Poeta sacer - writes Béla Hamvas about the poet who guards the Temenos, the circle that is both heavenly and earthly.

The sacer is the high priest, the sacred king, the border creature,

"who meant and represented the human among the gods, and the divine among the people, with one foot here, one foot there, lived in two worlds, with a double being, two faces, two responsibilities, he held the two worlds together."

Sacer means both holy and cursed. An anointed and a fool who gives up his earthly existence, holds up a mirror to the crowd, takes his sins upon himself, and is therefore trampled and killed by the crowd. The sacer should only be approached with caution and only by the initiated, as it has enormous power: it conveys the power of the Powers. In the profane world, the sacred personalities retreated, the masses suppressed them: the king, the priests, the nobles, in turn, gave up their place. The Temenos is burning, and only the poet guards the sacred circle.

Hungarians have two such sakers: Sándor Petőfi and Attila József. They are the ones who showed the power of their poetry in their destiny, one of them was chased away by the "benevolent people", even though he sacrificed his young life for them in a patriotic fight, the other was driven to commit suicide.
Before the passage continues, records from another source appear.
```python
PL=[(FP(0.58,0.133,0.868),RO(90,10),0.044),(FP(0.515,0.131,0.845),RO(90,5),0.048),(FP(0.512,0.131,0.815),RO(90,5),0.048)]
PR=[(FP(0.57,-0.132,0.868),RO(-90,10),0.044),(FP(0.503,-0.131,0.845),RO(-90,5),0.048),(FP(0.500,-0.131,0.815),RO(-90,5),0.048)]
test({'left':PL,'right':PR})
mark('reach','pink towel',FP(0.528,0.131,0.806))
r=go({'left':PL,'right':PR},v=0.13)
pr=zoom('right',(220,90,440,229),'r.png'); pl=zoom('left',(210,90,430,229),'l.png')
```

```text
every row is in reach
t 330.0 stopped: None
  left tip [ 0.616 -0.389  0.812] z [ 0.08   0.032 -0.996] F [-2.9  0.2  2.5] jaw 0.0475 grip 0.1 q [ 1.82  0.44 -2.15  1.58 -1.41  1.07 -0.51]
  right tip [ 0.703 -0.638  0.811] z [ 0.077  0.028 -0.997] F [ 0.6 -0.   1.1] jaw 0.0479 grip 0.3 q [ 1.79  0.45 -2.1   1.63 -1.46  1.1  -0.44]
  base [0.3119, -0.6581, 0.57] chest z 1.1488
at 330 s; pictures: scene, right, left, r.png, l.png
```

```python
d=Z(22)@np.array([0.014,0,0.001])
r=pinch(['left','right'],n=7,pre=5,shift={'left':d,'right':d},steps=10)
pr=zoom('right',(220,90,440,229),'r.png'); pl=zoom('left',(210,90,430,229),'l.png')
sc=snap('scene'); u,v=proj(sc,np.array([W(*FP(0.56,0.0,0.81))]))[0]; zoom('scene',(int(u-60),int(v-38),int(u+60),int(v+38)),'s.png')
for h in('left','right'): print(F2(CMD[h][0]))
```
However, the mirror remains with us. Both are named "live forever" and changed our world. Even today, the self-aware crowd can connect with the Powers through them.

Attila József's birthday is also the day of poetry.

"After all, he is in every window of every train"

Tamás Cseh sings about it.

They tried to put his name on flags, appropriate it, point to it, cover it with him, but his brilliance overrode these attempts. First he was silenced, then he was called a proletarian poet, a communist, even though he was only an orphan who, according to Kosztolányi, was "a head taller than all of us".

Of course, the sacer is not interested in "poetry itself, wouldn't it be nice if the star of the night river rose to the sky". The sacer is interested in the eternal man finding his place, staying in touch with the world of "spirit and love" that gave birth to him, believing that there is indeed a language that touches every soul. Because everything is one: including the soul.

"To be a poet is to undertake to preserve the symbols of all abandoned and abandoned human dignities"

- continues Hamvas, to guard the place of the gods. A hundred thousand years of watching what they suddenly see. To be Dózsa and to choose a gentle future for Werbőczi, Árpád and Zalán instead of fascist-communism in the wild storms of hatred. And this is still a valid choice today! So that we can all live with the special gift of human dignity: how

"Let us men remain men and women remain women - free, kind - and they are all human, because there are fewer and fewer of them."

They left him to die there in Szárszó. In the barely heated rented apartment, in poverty, in illness, in despair. He could no longer fit in the car and receive the Baumgarten Award.

However, he, the sacer, still changes everything today. He turns envy into generosity, hatred into love, blindness into insight. His verses continue to serve here among us; on this day we gather at the sacred circle and we all bow before the "son of the street and the earth", the priest of poetry.